De Partij voor de Dieren biedt daarentegen van de partijen met een redelijk uitzicht op de Kamer het programma aan in de meeste talen: ‘gewone taal’ (wat bij andere partijen ‘eenvoudige taal’ heet), Engels, Fries en Gebarentaal. Migrantentalen zitten hier dus ook niet bij. De partij verzet zich, als enige, tegen taaldiscriminatie – iets waar in Nederland sowieso in vergelijking met bijvoorbeeld Frankrijk weinig over wordt gepraat:
Ongeacht onze etnische achter- grond, nationaliteit, sociale klasse, godsdienst, opvattingen, sekse, taal, seksuele oriëntatie, genderidentiteit, leeftijd, mentale en fysieke mogelijkheden en beperkingen en gezondheid zijn we gelijkwaardig.
PvdD
Ook kiest de partij, ook weer als enige, duidelijk inhoudelijk stelling in het debat over leesvaardigheid door te kiezen voor leesplezier als remedie:
Leesplezier wordt bevorderd door het lezen meer aan te laten sluiten bij de interesses van de leerling. Lezen wordt ook bevorderd door voldoende (buurt)bibliotheken. In plaats van het sluiten daarvan dient er in te worden geïn- vesteerd.
PvdD
Afgezien van deze passages is de Partij voor de Dieren even karig met taalvoornemens als de Socialistische Partij. Dat geldt niet voor DENK, die ook vier jaar geleden al vrij uitgebreide opvattingen had. De stijl van het verkiezingsprogramma is soms wel wat houterig. Tegelijkertijd wordt in het volgende citaat de wens om bepaalde woorden te mijden correct benoemd als een streven om deze niet meer te laten gebruiken door de overheid (en niet, zoals de PvdA wil, bepaalde woorden te schrappen uit de Nederlandse taal):
Naast een inclusief identiteitsconcept is het van belang om ons taalgebruik en onze conceptie van het verleden inclusief te maken. Taal bepaalt immers onze werkelijkheid en heeft invloed op hoe we als mensen tot elkaar staan. Woorden die functieloos zijn, stigmatiseren en uitsluiten, zoals ‘allochtoon’ of ‘integratie’, worden wat DENK betreft niet meer door de overheid en daaraan gelieerde instellingen gebruikt. Het is pervers en misdadig om groepen Nederlanders door middel van een woord beleidsmatig te problematiseren en buiten de samenleving te plaatsen.
Denk
Het interessantst is overigens dat DENK, net als vier jaar geleden, de enige partij is die pleit voor kennis van vreemde talen. De VVD vindt dat expats Nederlands gestimuleerd moeten worden om Nederlands te leren, zodat ze een economische brug kunnen vormen, maar behalve Denk is geen enkele partij gecommitteerd aan het idee dat Nederlanders zelf evenveel economische bruggen kunnen slaan als ze talen spreken,
Het aanbieden van taalonderwijs in de talen waar Nederland een belangrijke handelsrelatie mee heeft of (migratie-)geschiedenis mee deelt
Denk
Anders dan men misschien zou kunnen denken, biedt Denk overigens geen vertalingen aan van het programma in enige andere taal.
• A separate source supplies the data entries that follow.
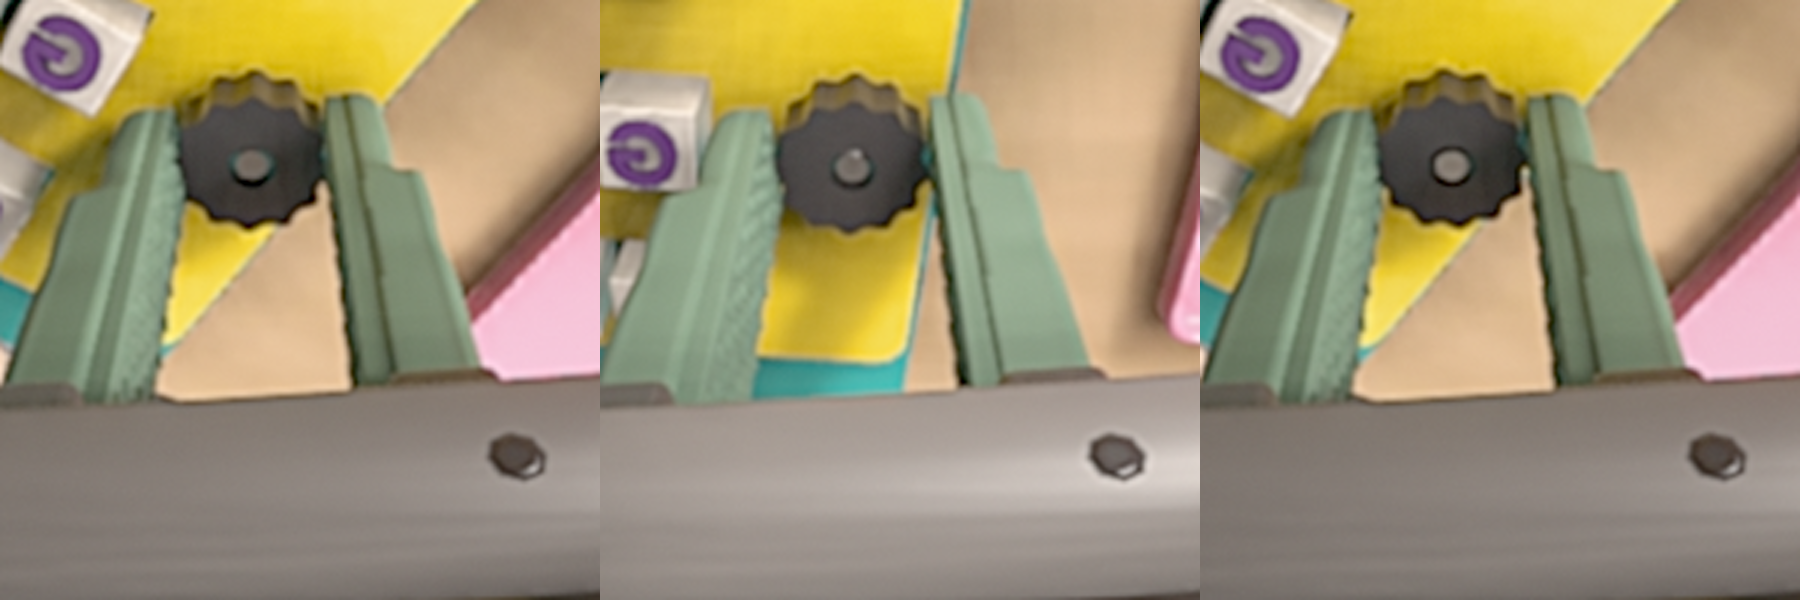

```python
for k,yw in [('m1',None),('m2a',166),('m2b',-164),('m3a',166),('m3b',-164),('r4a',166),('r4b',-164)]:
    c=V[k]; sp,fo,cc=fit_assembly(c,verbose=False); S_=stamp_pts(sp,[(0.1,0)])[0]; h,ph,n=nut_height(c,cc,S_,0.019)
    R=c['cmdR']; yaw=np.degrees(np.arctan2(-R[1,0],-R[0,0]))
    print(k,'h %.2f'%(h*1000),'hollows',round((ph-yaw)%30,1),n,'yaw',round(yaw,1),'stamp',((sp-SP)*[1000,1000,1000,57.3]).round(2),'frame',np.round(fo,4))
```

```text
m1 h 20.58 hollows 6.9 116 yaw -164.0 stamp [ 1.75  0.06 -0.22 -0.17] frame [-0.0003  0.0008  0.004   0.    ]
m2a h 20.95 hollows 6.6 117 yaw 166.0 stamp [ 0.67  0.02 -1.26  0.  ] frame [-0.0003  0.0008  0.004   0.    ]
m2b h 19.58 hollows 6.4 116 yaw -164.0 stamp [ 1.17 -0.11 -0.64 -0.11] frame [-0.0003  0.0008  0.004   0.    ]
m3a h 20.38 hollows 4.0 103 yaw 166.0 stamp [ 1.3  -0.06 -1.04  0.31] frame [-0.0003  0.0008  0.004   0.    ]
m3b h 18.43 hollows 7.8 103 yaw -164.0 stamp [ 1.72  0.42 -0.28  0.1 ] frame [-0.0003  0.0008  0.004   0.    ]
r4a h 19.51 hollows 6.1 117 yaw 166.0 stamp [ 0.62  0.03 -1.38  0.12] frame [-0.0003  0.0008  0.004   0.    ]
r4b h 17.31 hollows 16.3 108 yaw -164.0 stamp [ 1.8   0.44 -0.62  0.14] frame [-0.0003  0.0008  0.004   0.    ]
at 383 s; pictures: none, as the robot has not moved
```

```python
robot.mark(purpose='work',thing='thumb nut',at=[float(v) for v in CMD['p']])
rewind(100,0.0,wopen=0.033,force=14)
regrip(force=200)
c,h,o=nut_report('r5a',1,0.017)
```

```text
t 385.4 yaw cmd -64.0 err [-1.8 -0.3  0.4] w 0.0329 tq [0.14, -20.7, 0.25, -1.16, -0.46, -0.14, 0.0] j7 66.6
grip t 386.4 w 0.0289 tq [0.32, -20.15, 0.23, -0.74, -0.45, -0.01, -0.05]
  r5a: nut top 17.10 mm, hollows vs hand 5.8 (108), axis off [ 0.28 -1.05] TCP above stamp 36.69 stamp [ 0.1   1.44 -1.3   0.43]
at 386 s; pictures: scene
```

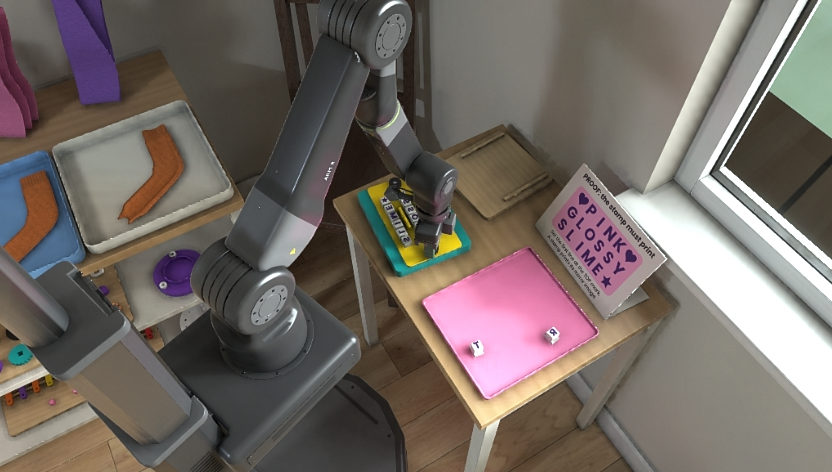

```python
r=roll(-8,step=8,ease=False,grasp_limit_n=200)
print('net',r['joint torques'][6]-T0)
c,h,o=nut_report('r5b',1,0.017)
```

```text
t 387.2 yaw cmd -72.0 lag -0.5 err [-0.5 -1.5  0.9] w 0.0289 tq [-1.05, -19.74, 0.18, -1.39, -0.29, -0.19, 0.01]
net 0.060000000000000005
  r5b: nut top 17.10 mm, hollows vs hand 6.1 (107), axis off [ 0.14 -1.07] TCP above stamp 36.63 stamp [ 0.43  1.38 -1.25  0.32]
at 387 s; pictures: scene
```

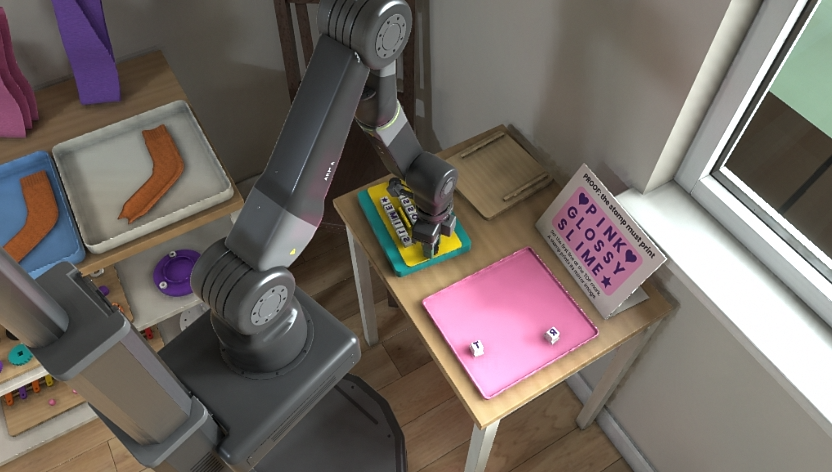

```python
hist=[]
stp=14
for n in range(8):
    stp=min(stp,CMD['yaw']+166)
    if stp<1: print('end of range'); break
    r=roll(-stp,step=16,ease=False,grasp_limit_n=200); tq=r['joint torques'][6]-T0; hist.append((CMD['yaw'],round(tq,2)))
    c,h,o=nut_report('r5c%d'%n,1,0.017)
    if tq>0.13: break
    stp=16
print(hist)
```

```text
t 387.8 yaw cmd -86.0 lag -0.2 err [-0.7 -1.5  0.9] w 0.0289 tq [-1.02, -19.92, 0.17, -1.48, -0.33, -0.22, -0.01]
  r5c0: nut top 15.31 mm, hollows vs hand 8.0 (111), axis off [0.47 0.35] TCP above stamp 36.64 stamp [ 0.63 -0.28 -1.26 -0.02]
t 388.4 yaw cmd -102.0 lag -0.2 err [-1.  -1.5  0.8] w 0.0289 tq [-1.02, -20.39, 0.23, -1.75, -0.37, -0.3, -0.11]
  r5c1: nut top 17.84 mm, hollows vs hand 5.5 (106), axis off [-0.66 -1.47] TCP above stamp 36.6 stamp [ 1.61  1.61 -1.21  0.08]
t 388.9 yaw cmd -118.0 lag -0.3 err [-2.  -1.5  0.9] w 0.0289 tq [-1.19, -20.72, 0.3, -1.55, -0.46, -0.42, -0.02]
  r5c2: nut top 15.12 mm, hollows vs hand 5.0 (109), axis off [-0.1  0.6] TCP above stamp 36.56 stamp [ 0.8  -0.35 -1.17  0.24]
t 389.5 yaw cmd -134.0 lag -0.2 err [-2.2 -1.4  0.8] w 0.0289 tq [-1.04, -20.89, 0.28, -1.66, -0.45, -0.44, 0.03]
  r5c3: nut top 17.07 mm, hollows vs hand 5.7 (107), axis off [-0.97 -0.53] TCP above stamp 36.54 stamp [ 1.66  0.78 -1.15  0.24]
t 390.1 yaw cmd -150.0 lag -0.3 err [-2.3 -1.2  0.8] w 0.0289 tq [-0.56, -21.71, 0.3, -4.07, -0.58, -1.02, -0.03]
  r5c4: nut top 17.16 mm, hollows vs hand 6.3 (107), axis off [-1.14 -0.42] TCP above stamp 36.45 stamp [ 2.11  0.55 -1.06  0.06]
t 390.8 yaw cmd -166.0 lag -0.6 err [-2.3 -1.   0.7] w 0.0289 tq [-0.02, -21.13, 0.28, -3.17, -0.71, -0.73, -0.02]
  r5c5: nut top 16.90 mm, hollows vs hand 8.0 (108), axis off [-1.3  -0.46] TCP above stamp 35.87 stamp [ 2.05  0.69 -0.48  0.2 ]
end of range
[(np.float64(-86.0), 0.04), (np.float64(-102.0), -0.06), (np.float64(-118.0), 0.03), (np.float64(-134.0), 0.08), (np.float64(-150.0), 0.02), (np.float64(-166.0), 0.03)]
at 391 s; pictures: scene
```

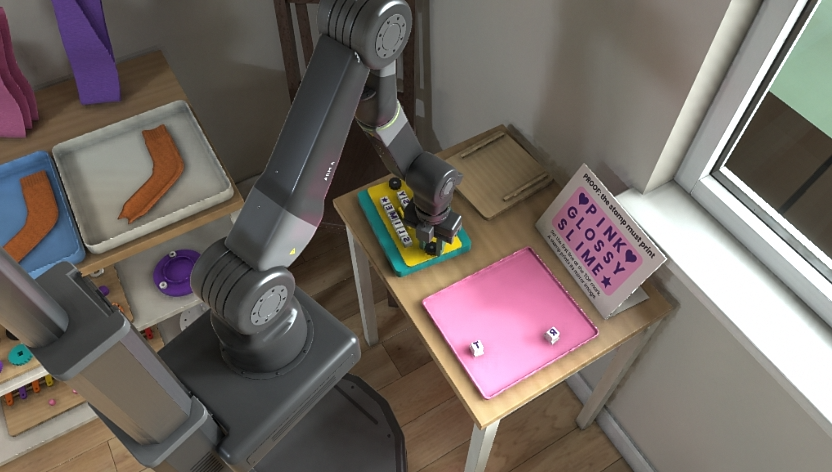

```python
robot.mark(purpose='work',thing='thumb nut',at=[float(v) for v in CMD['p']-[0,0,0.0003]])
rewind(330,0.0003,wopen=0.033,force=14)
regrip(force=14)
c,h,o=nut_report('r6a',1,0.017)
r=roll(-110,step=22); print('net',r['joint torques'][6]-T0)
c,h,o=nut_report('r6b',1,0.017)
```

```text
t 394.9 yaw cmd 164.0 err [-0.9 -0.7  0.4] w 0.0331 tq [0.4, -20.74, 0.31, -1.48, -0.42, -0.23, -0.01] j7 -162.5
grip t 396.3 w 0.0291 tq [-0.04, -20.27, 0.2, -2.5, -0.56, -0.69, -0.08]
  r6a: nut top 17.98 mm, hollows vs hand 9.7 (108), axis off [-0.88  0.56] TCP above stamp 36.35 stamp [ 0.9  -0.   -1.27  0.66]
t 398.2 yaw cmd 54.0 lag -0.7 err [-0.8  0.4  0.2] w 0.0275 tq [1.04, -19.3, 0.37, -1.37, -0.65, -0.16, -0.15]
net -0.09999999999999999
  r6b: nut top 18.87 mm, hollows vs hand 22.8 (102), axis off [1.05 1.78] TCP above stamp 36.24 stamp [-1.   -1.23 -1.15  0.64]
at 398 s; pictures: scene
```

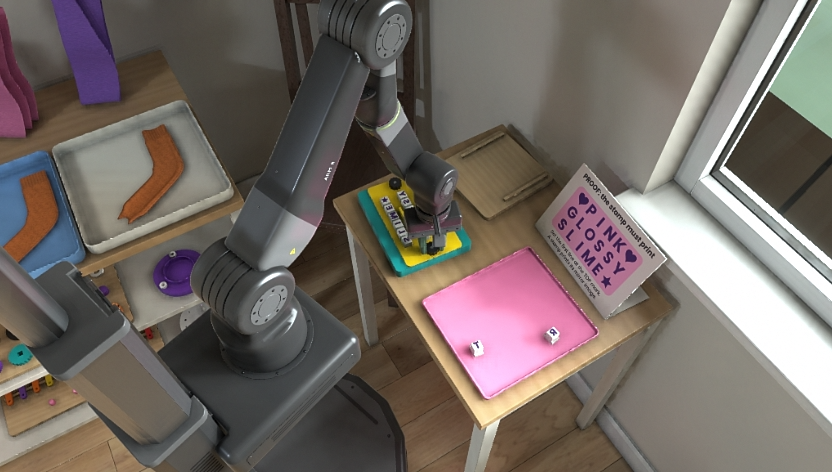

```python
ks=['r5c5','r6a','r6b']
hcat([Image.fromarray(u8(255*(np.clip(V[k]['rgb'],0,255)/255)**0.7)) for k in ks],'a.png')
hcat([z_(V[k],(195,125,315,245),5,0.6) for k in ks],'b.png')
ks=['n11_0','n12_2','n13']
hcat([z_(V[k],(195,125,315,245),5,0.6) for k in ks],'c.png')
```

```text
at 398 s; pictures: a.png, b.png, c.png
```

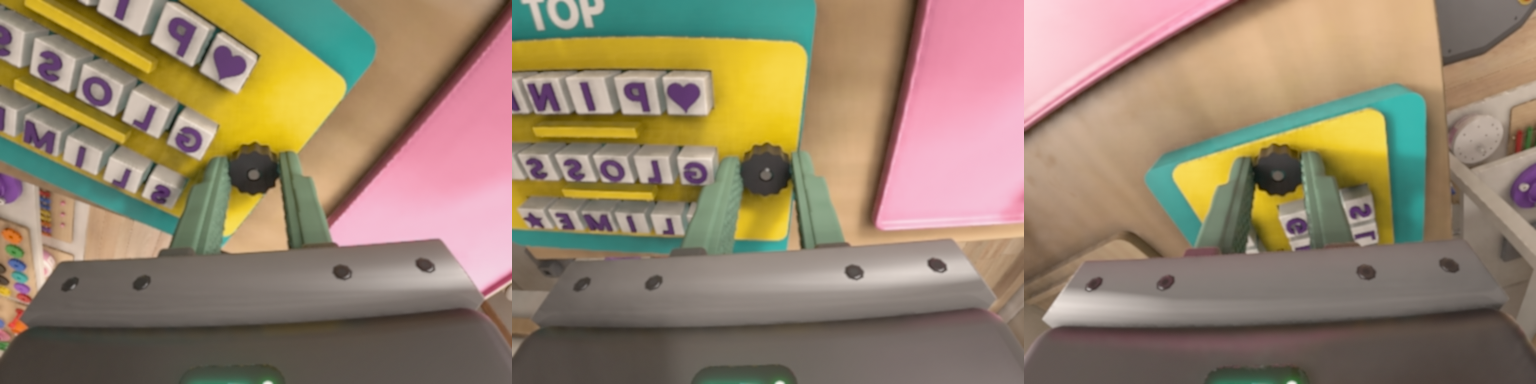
Deze serie zal worden afgesloten met een handzaam overzicht van de belangrijkste kwesties en de standpunten van de partijen hierover.
Jona Lendering zegt
Het punt van de PvdD over leesplezier staat ook in het programma van Volt, dat het presenteert als remedie tegen laaggeletterdheid en koppelt aan stevige investeringen in openbare bibliotheken. Ik had gehoopt dat juist een Europese partij meer dingen over talenrijkdom zou zeggen maar het is niet veel. Ik noem wel dat asielzoekers taal-apps moeten krijgen om hun taalvaardigheid vanaf hun aankomst te vergroten.